4. Is there a duty on individuals to repay? If the payments to individuals were indeed ultra vires, does that imply that they have to be repaid? This is seriously technical restitution territory, with various of the parties claiming to have taken legal advice, which however none of them have seen fit to disclose. For what it is worth, one such matter has already reached a Labour Court – UCD v IFUT, 16 August 2010 – and the court’s recommendation clearly envisaged that a university might be bound by a contract with a staff member even if that contract should never have been made – in other words, not only can the university not recover the payments, but also they have might have to go on making repeat payments until the relevant contract expired. Before the CPA the issue might simply be whether the payments should have been made, but before a Labour Court the issue is whether the agreement to pay, and the staff member’s reliance on the agreement, created rights. The university cannot simply break the agreement, or substitute new and lawful arrangements without consultation – the staff member can consent to the substitution of new arrangements, but has the alternative of keeping the old ones until they expire under their own terms. Of course, the issue, or one like it, could be taken to a higher court, which might not necessarily take the same view as the Labour Court. But it is quite a leap from saying that the payments should not be made, to saying that the old and illegal arrangements can simply be ripped up. Basic liability would have to be established first, and then possible defences (such as limitation) considered. None of this was done in the Auditor General’s report or before the CPA.

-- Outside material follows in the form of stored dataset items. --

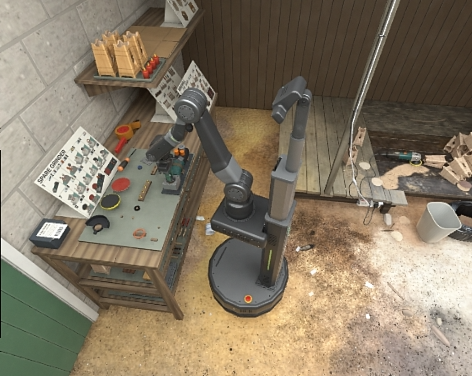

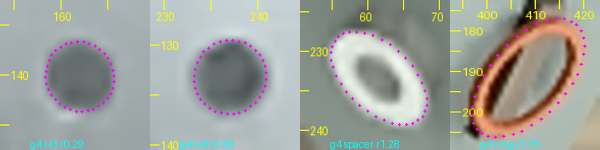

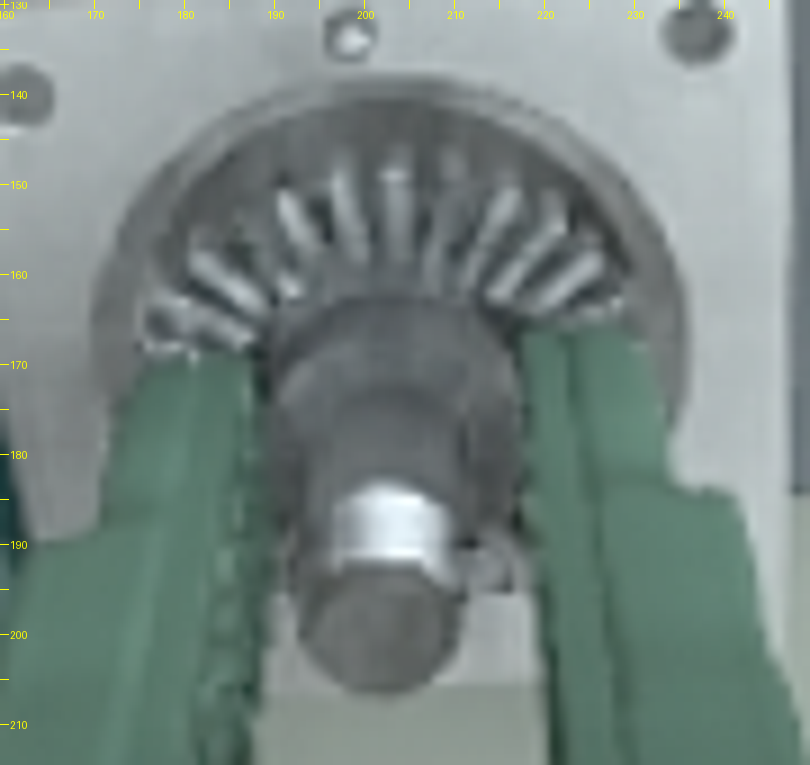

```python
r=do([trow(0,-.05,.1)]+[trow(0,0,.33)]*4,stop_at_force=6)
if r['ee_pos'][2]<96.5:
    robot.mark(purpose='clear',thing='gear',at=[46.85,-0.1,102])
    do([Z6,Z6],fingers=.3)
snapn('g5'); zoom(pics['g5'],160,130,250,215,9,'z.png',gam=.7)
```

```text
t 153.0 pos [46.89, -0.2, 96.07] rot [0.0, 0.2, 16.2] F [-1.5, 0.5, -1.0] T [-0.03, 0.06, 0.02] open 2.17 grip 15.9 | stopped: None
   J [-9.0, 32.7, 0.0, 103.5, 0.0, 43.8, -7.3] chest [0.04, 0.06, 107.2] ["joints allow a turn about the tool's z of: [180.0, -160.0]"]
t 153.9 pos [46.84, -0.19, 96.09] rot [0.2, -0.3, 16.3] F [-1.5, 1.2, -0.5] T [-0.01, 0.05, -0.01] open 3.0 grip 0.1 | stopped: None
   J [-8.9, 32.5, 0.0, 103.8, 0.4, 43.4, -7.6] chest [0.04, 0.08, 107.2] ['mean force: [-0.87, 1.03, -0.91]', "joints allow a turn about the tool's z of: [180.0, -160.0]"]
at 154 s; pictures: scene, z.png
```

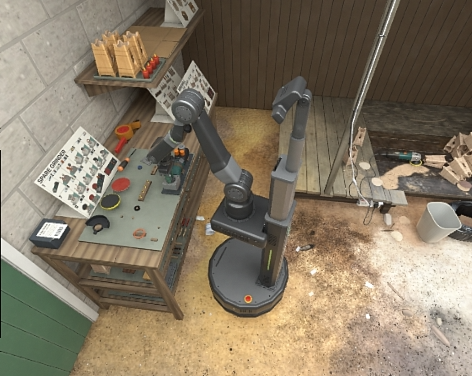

5. Can the amount of the over-payment be deducted from future grant payments? Again, this is far from obvious, especially if it were clear that the universities were unable and/or entirely unwilling to recover the payments from staff. As Tom Boland put it, “It would be an intolerable situation where unauthorised payments would continue, while we continued to penalise the universities, which could only have the effect of affecting services and students, and not the people who were receiving the unauthorised payments” – a good political argument as well as a legal one. There are certainly possible defences, such as limitation or passing-on. 

Update: This matter was still rumbling on in late 2012.  See Committee of Public Accounts discussions of 27 September 2012 and 4 October 2012.